Один из очень немногих комментаторов «Ужаса» писал, что это вещь значительная, что из нее многое произросло впоследствии, ибо в ней «высвечиваются идеи, составляющие ядро его главных романов в следующие два десятилетия».{13} Если это понимать так, что герои Набокова, особенно же его перволичные повествователи, сосредоточены на себе, порой до солипсизма, помрачающего зрение и ум, то это наблюдение более справедливо в отношении романов, написанных как раз в десятилетие после сороковых годов, то есть скорее английских сочинений Набокова, нежели русских.
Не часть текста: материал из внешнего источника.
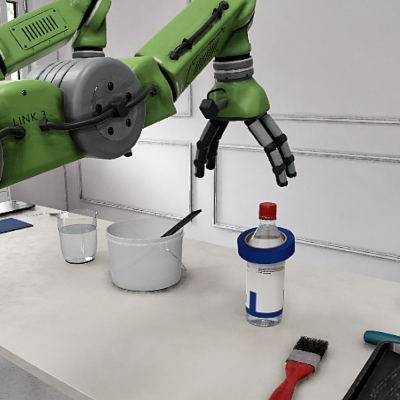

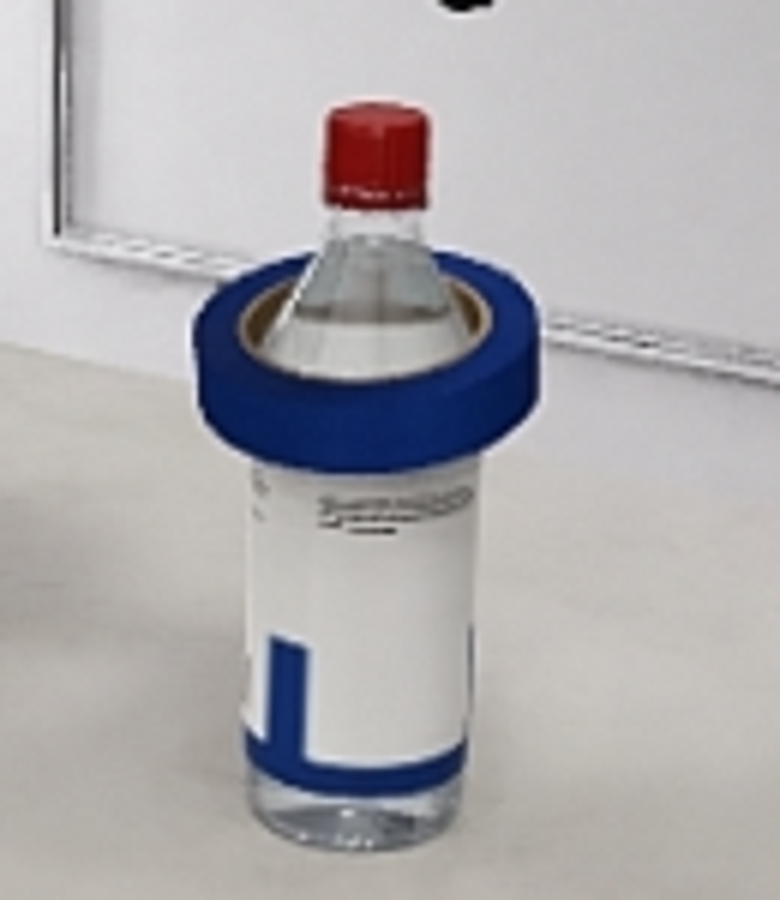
Если же здесь имеется в виду описание «глубокого страха, возникающего, когда человек испытывает полное отторжение мира внутреннего видения от мира внешней действительности», то, какой бы смысл ни вкладывался в эту странную дихотомию миров, нетрудно найти в русских книгах Набокова множество прекрасно описанных рецидивов этого раннего приступа ужаса, и нигде, может быть, так ясно и искусно, как в превосходной переходной сцене «Дара», когда герой проходит по ничейной земле, пробуждаясь от сна, в котором его посетил покойный отец.
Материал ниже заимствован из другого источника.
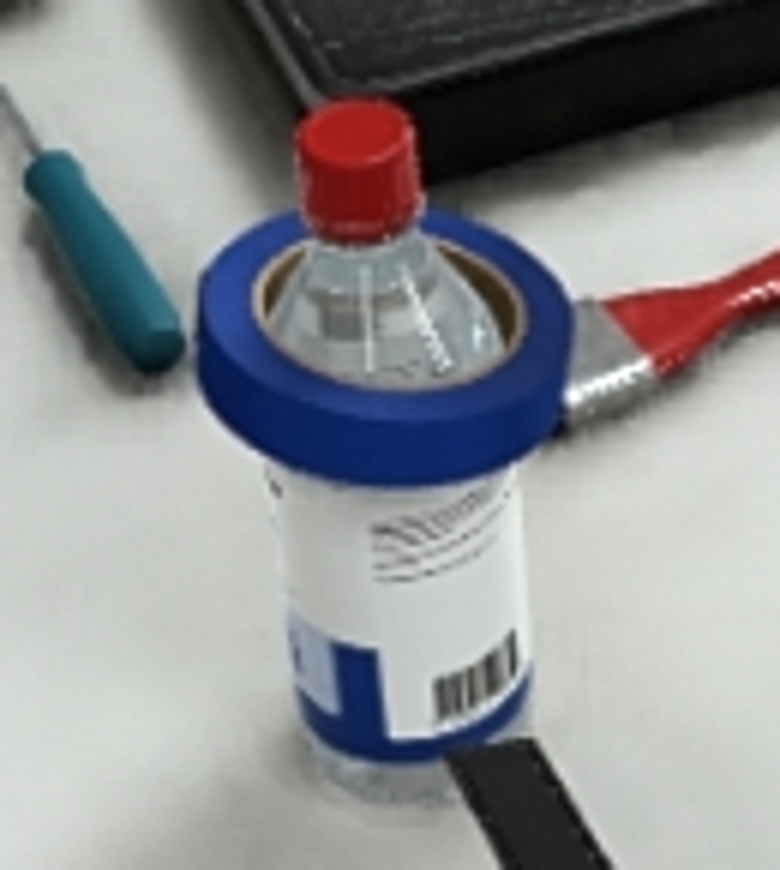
Сначала нагромождение чего-то над чем-то и бледная дышащая полоса, идущая вверх, были совершенно непонятны, как слова на забытом языке или части разобранной машины, — и от этой безсмысленной путаницы панический трепет пробежал по душе: проснулся в гробу, на луне, в темнице вялого небытия. Но что-то в мозгу повернулось, мысль осела, поспешила замазать правду, — и он понял, что смотрит на занавеску полураскрытого окна, на стол перед окном: таков договор с разсудком, театр земной привычки, мундир временного естества. Он опустил голову на подушку и попытался нагнать теплое, дивное, все объясняющее, — но уже теперь приснилось что-то безталанно-компилятивное, кое-как сшитое из обрезков дневного житья и подогнанное под него.
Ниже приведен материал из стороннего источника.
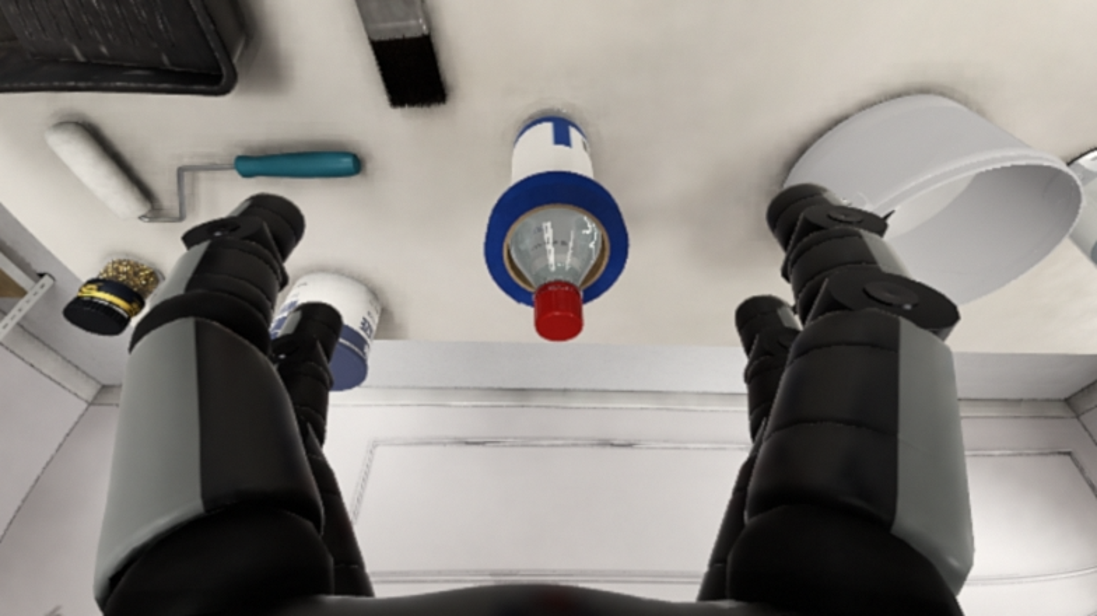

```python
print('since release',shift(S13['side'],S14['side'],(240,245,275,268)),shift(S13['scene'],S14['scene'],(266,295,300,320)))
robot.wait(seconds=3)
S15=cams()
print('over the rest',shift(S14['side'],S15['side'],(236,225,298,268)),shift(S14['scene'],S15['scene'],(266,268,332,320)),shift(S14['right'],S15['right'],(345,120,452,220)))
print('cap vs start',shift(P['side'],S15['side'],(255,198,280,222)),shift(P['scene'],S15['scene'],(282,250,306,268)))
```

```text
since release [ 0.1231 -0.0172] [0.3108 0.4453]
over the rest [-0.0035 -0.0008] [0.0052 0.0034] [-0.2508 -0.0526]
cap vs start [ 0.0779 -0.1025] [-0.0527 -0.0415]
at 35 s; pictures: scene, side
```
Набоков как будто так никогда и не разрешил онтологического противоречия, которое поставил перед собой в молодости: скрыта ли сущность вещей от нашего восприятия привычкою разсудка? — так что если от этой привычки отказаться, то жуткий мир, захваченный врасплох, предстает обнаженным, неприкрашенным, разобранным на составные части, безобразным («Ужас»). Или, может быть, эта самая привычка, это «облачение временного существования» есть подлинная суть вселенной, образованная, окутанная и охраняемая прототипической Любовию, исполняющей всё на свете нежностью и «мерцающей радостью» («Благость»).
Другими словами, действительно ли ноуменальный мир навсегда и неодолимо отделен от феноменального и может приоткрыться разве что умалишенному, — как думал, например, Кант (и, вероятно, Флобэр{14} и Достоевский)? Или явления сами по себе, своим существованием, своей существительностью, истолковывают Божественную действительность так, как ее видит пасмурным днем платонический скульптор Набокова? Но на какой бы стороне этой дилеммы ни находилось его предпочтение в разные периоды жизни, он — в отличие от Сартра, через десять лет после «Ужаса» описавшего похожий кошмар створаживающего душу отчуждения в своей тошнотворной повести, — не разсматривает тварный мир как огромную гору разрозненных акциденций, никем не любимых и безпорядочных форм, существований, лишенных сущности. Набоков сочиняет ради острого удовольствия поставить опыт, в котором испытуемое мировоззрение резко отличалось бы от его собственного, чтобы мир виделся глазами то нимфомана, то мужеложца, то кровосмесивца, которых объединяет самоисключительность, доводящая до исключения всех прочих людей, до жестокости. Жестокость же есть смертный грех в трагедиях Набокова.
Поэтому ни один серьезный читатель не должен забывать о том, что даже в тех его книгах, где изображенный мир явно изуродован пристрастным или извращенным изложением от первого лица, настоящий автор этого изображения посылает в этот мир лучи тепла и сострадания через агентства своих невидимок, и лучи эти, незримые для действующих лиц, отражаются от поверхности романа и достигают читателя, возседающего над местом действия.